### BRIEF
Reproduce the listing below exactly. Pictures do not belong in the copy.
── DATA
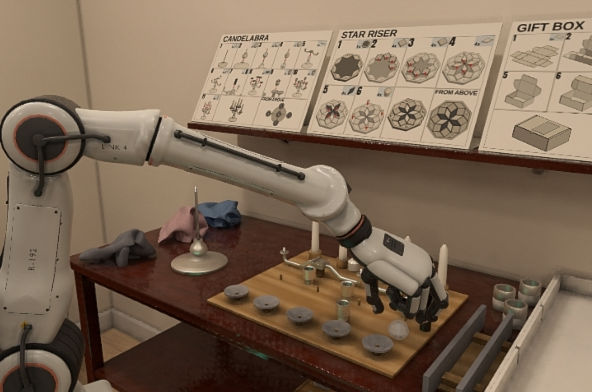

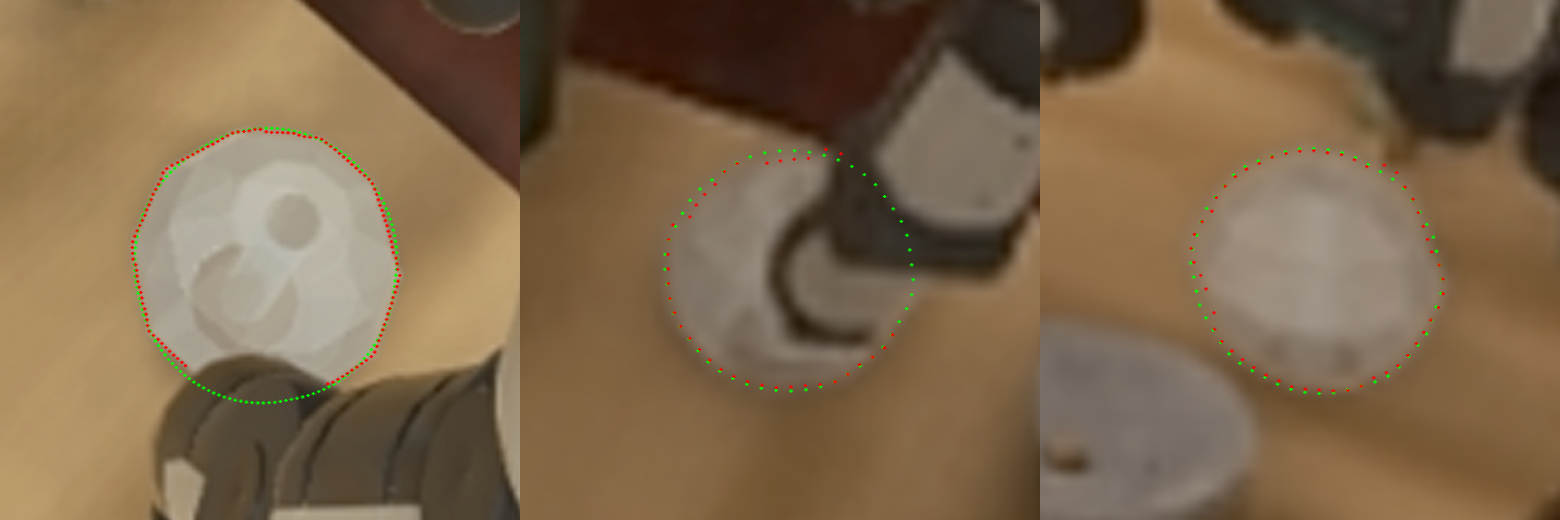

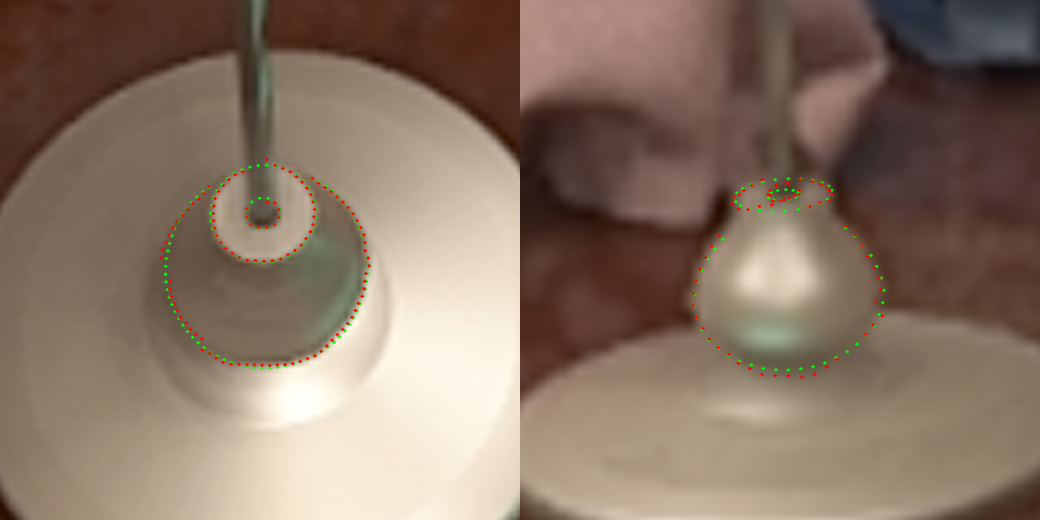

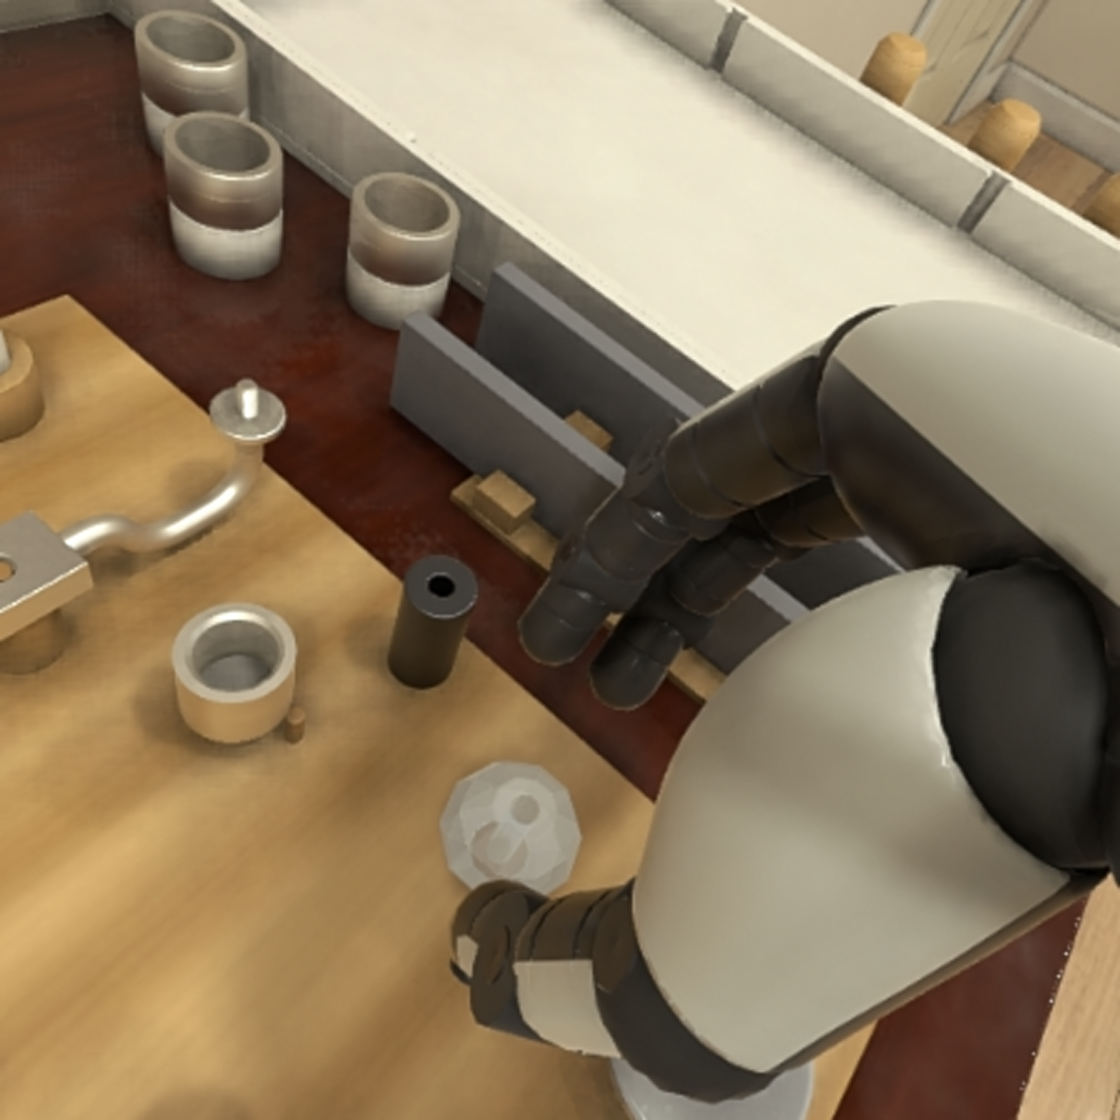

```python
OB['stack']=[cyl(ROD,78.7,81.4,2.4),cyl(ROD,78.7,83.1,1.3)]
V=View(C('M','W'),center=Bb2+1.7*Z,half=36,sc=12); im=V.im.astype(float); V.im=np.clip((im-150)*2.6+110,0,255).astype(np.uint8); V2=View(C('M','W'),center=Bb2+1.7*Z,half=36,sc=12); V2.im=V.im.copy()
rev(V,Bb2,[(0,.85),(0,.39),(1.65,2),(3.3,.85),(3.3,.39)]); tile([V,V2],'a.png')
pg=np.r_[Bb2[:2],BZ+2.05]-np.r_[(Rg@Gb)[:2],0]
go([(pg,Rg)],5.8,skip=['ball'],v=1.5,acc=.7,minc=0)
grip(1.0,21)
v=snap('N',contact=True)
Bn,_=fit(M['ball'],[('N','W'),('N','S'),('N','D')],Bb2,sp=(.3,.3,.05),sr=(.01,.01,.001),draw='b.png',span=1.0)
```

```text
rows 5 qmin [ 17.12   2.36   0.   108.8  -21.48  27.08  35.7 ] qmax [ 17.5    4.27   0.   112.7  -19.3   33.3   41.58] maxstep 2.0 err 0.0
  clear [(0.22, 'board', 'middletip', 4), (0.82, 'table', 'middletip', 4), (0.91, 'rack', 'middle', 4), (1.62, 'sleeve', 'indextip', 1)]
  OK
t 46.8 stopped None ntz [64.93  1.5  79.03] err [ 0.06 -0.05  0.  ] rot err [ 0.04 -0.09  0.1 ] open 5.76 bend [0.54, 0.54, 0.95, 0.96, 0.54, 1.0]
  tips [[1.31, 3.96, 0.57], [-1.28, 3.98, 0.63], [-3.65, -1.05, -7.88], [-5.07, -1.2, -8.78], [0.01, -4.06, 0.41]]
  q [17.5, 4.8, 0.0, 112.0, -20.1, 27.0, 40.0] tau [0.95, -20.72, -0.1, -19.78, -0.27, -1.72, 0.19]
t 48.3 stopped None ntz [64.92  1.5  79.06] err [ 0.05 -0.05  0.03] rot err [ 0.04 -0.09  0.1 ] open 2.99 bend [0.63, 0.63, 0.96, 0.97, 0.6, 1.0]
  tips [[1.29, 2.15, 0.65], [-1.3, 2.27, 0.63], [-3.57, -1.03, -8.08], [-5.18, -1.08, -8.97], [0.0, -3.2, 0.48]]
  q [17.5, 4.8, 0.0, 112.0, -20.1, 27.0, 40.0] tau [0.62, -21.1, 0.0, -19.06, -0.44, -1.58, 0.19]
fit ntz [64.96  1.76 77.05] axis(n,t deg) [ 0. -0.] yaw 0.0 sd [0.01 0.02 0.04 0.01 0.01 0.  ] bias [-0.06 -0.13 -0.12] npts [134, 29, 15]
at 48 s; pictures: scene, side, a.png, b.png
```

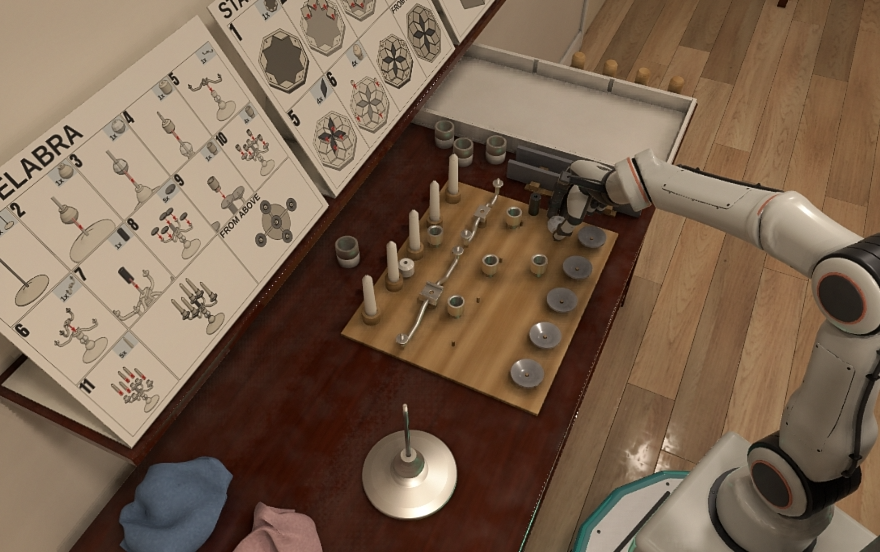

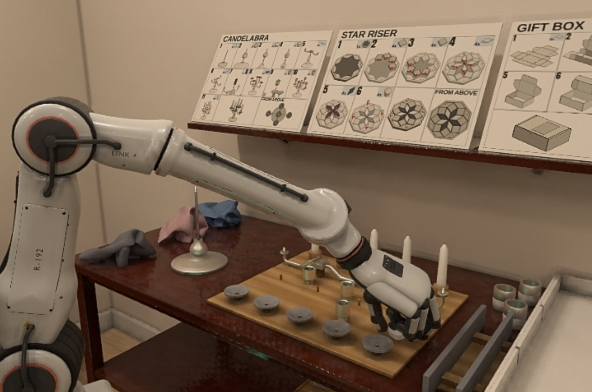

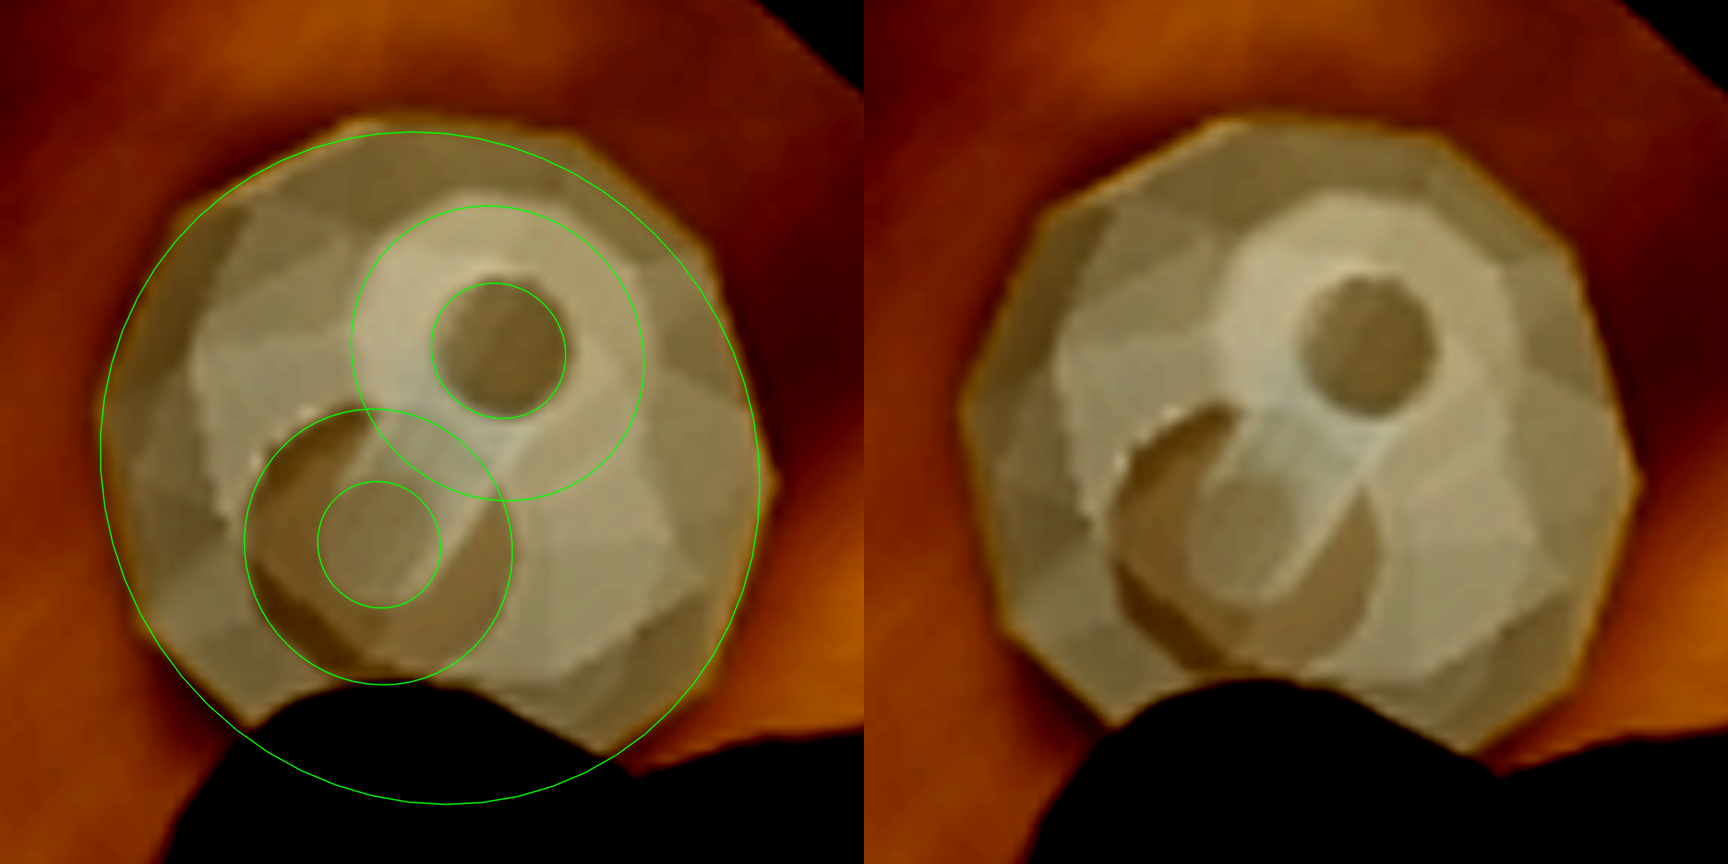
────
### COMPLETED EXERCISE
```python
OB['stack']=[cyl(ROD,78.7,81.4,2.4),cyl(ROD,78.7,83.1,1.3)]
V=View(C('M','W'),center=Bb2+1.7*Z,half=36,sc=12); im=V.im.astype(float); V.im=np.clip((im-150)*2.6+110,0,255).astype(np.uint8); V2=View(C('M','W'),center=Bb2+1.7*Z,half=36,sc=12); V2.im=V.im.copy()
rev(V,Bb2,[(0,.85),(0,.39),(1.65,2),(3.3,.85),(3.3,.39)]); tile([V,V2],'a.png')
pg=np.r_[Bb2[:2],BZ+2.05]-np.r_[(Rg@Gb)[:2],0]
go([(pg,Rg)],5.8,skip=['ball'],v=1.5,acc=.7,minc=0)
grip(1.0,21)
v=snap('N',contact=True)
Bn,_=fit(M['ball'],[('N','W'),('N','S'),('N','D')],Bb2,sp=(.3,.3,.05),sr=(.01,.01,.001),draw='b.png',span=1.0)
```

```text
rows 5 qmin [ 17.12   2.36   0.   108.8  -21.48  27.08  35.7 ] qmax [ 17.5    4.27   0.   112.7  -19.3   33.3   41.58] maxstep 2.0 err 0.0
  clear [(0.22, 'board', 'middletip', 4), (0.82, 'table', 'middletip', 4), (0.91, 'rack', 'middle', 4), (1.62, 'sleeve', 'indextip', 1)]
  OK
t 46.8 stopped None ntz [64.93  1.5  79.03] err [ 0.06 -0.05  0.  ] rot err [ 0.04 -0.09  0.1 ] open 5.76 bend [0.54, 0.54, 0.95, 0.96, 0.54, 1.0]
  tips [[1.31, 3.96, 0.57], [-1.28, 3.98, 0.63], [-3.65, -1.05, -7.88], [-5.07, -1.2, -8.78], [0.01, -4.06, 0.41]]
  q [17.5, 4.8, 0.0, 112.0, -20.1, 27.0, 40.0] tau [0.95, -20.72, -0.1, -19.78, -0.27, -1.72, 0.19]
t 48.3 stopped None ntz [64.92  1.5  79.06] err [ 0.05 -0.05  0.03] rot err [ 0.04 -0.09  0.1 ] open 2.99 bend [0.63, 0.63, 0.96, 0.97, 0.6, 1.0]
  tips [[1.29, 2.15, 0.65], [-1.3, 2.27, 0.63], [-3.57, -1.03, -8.08], [-5.18, -1.08, -8.97], [0.0, -3.2, 0.48]]
  q [17.5, 4.8, 0.0, 112.0, -20.1, 27.0, 40.0] tau [0.62, -21.1, 0.0, -19.06, -0.44, -1.58, 0.19]
fit ntz [64.96  1.76 77.05] axis(n,t deg) [ 0. -0.] yaw 0.0 sd [0.01 0.02 0.04 0.01 0.01 0.  ] bias [-0.06 -0.13 -0.12] npts [134, 29, 15]
at 48 s; pictures: scene, side, a.png, b.png
```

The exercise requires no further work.